Com a instituição da Segunda República, em 1931, a escola pública teve uma valorização sem precedentes. Assim, no início dos anos 1930, houve expansão da rede pública de ensino, o que implicou a contratação de novos profissionais para as escolas. Nessa conjuntura, Justa Freire foi aprovada num concurso para gestores de escolas e, no final de 1933, foi nomeada diretora do Grupo Escolar Alfredo Calderón, localizado em Madrid, iniciando suas atividades em janeiro do ano seguinte. Por um lado, Maria del Mar focaliza o encantamento de Justa Freire em organizar uma escola renovadora à luz da experiência acumulada no Grupo Escolar Cervantes, ajudando a construir o nascente regime republicano.

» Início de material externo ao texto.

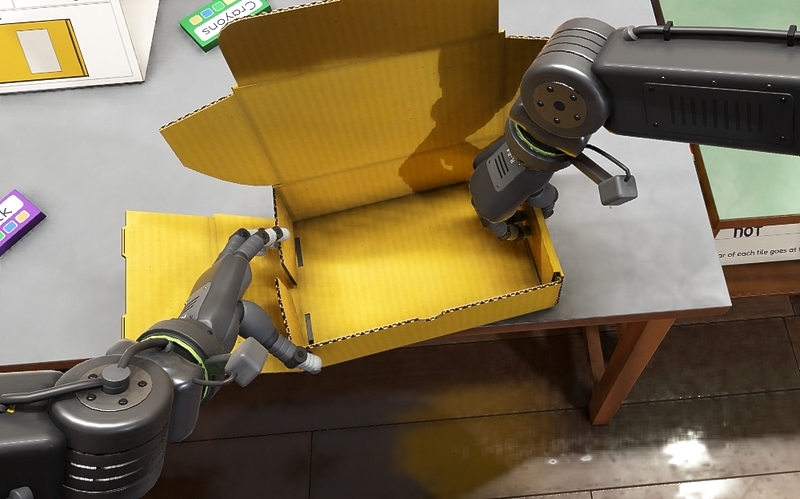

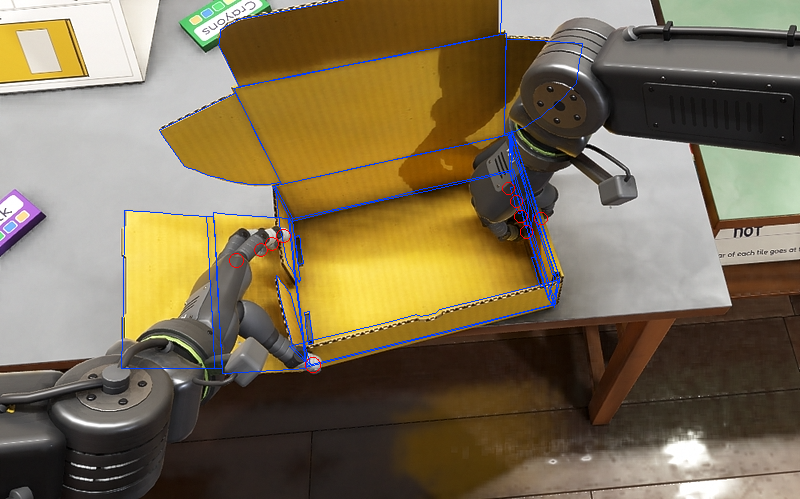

De outra parte, são exploradas resistências dos professores devido à diferentes estilos metodológicos e à questão de gênero. Boa parte dos docentes do Grupo Escolar Alfredo Calderón vinha da escola unitária e não aceitava facilmente os métodos renovadores estimulados pela diretora. Contudo, para María del Mar, as tensões entre parte dos professores e a diretora devia-se ao fato de uma mulher dirigir professores-homens, fato ainda incomum na Espanha da década de 1930. Com o início da Guerra Civil Espanhola, o Grupo Escolar Alfredo Calderón funcionou de forma precária, especialmente como residência infantil para filhos de republicanos, mas logo fechou as portas. Durante esse conflito fratricida, Justa Freire atuou, junto com Ángel Llorca, na coordenação de comunidades familiales de educación, instaladas na Província de Valência.
Como diretora do Grupo Escolar Alfredo Calderón, Justa Freire foi convidada a integrar a Comissión de Reforma Escolar, uma instituição republicana criada no início de 1935 que, segundo María Del Mar, é ainda pouco explorada pela historiografia da educação. Trata-se de um grupo de trabalho formado por técnicos, pedagogos e professores do ensino primário, que tinha como meta o estabelecimento de um currículo inovador para o ensino primário espanhol.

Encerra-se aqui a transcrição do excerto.